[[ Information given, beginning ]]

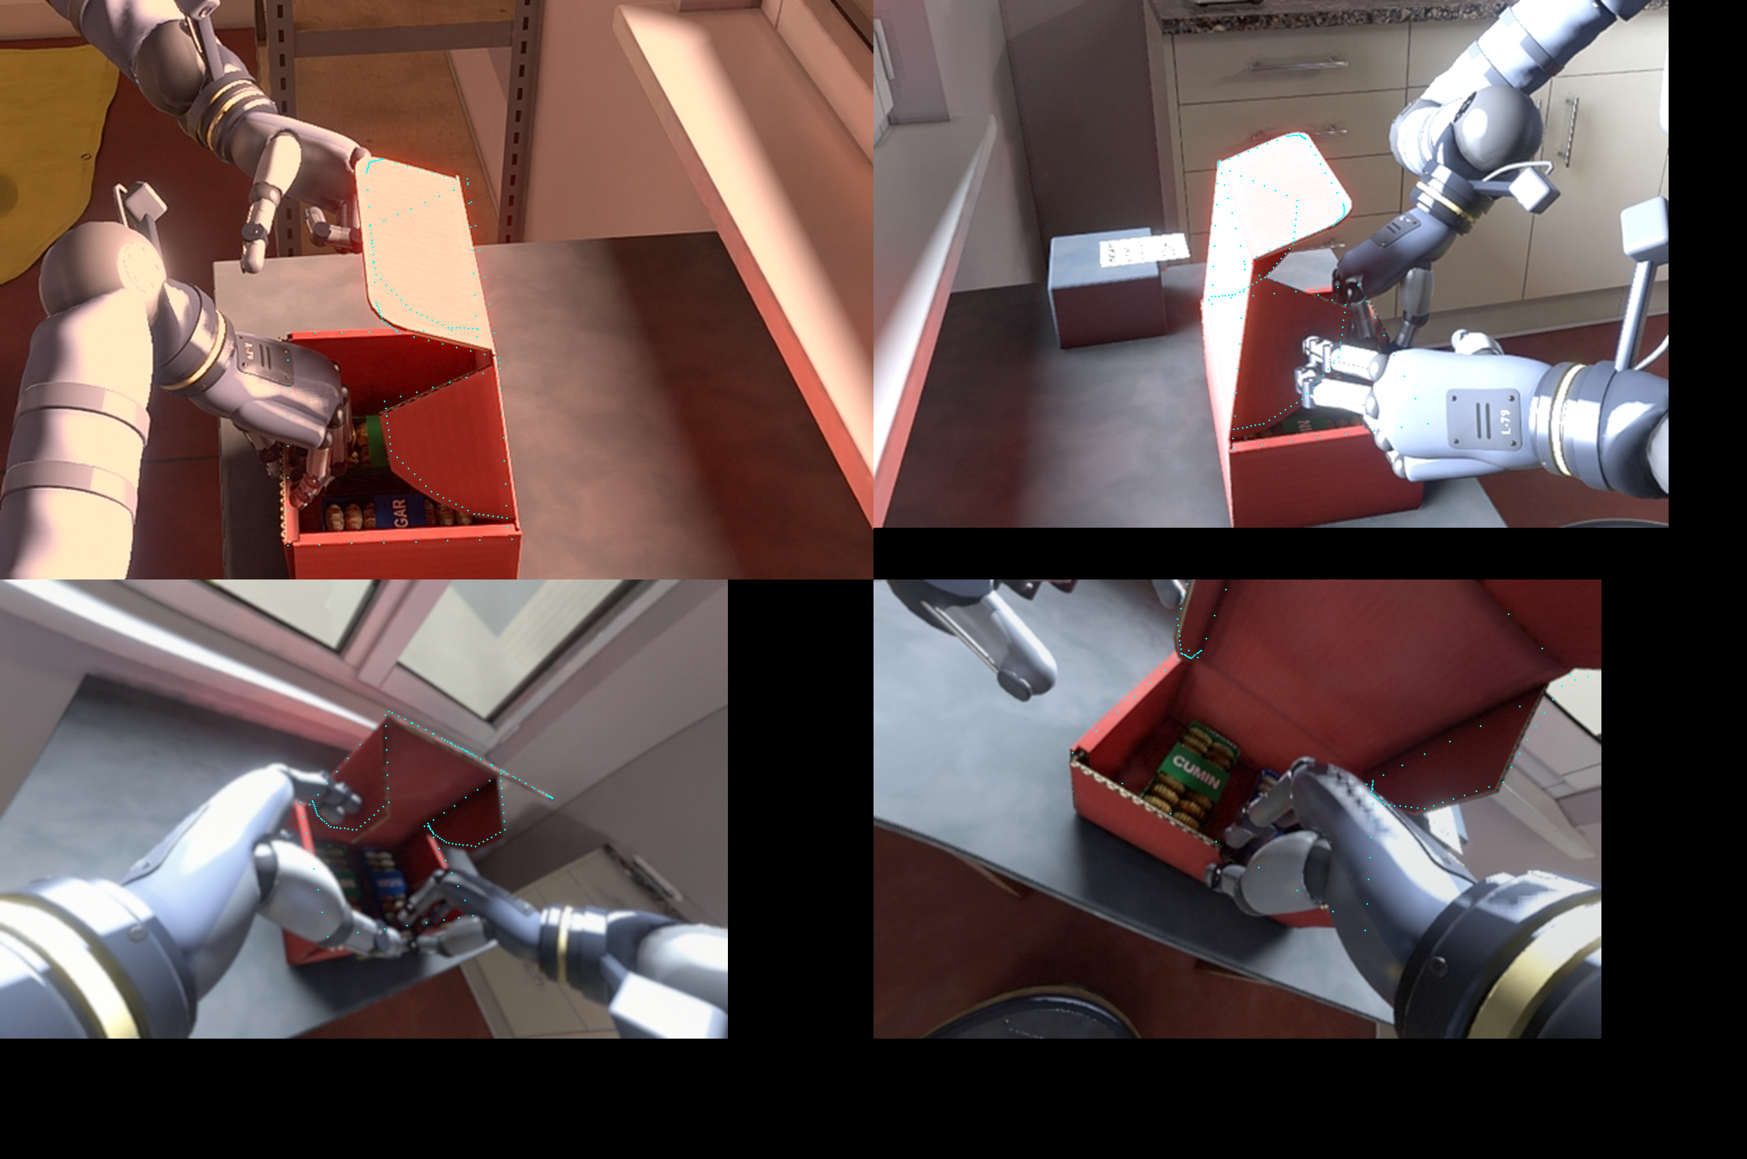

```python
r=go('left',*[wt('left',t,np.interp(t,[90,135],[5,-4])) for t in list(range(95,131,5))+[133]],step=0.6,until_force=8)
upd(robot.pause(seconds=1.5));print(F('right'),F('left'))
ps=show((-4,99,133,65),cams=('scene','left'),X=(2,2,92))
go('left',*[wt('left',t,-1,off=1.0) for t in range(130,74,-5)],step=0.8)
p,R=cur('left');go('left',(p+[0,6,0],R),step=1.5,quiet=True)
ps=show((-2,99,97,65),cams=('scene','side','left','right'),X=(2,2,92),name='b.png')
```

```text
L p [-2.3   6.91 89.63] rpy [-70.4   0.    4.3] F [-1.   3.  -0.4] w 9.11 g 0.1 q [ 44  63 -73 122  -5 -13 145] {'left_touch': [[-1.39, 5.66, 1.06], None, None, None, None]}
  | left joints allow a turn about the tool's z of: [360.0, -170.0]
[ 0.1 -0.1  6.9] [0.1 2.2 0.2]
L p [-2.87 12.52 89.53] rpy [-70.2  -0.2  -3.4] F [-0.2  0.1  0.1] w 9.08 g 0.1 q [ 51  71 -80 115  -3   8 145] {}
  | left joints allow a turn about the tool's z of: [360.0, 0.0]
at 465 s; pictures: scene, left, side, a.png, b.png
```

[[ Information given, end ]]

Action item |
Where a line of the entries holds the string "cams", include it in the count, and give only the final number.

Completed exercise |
2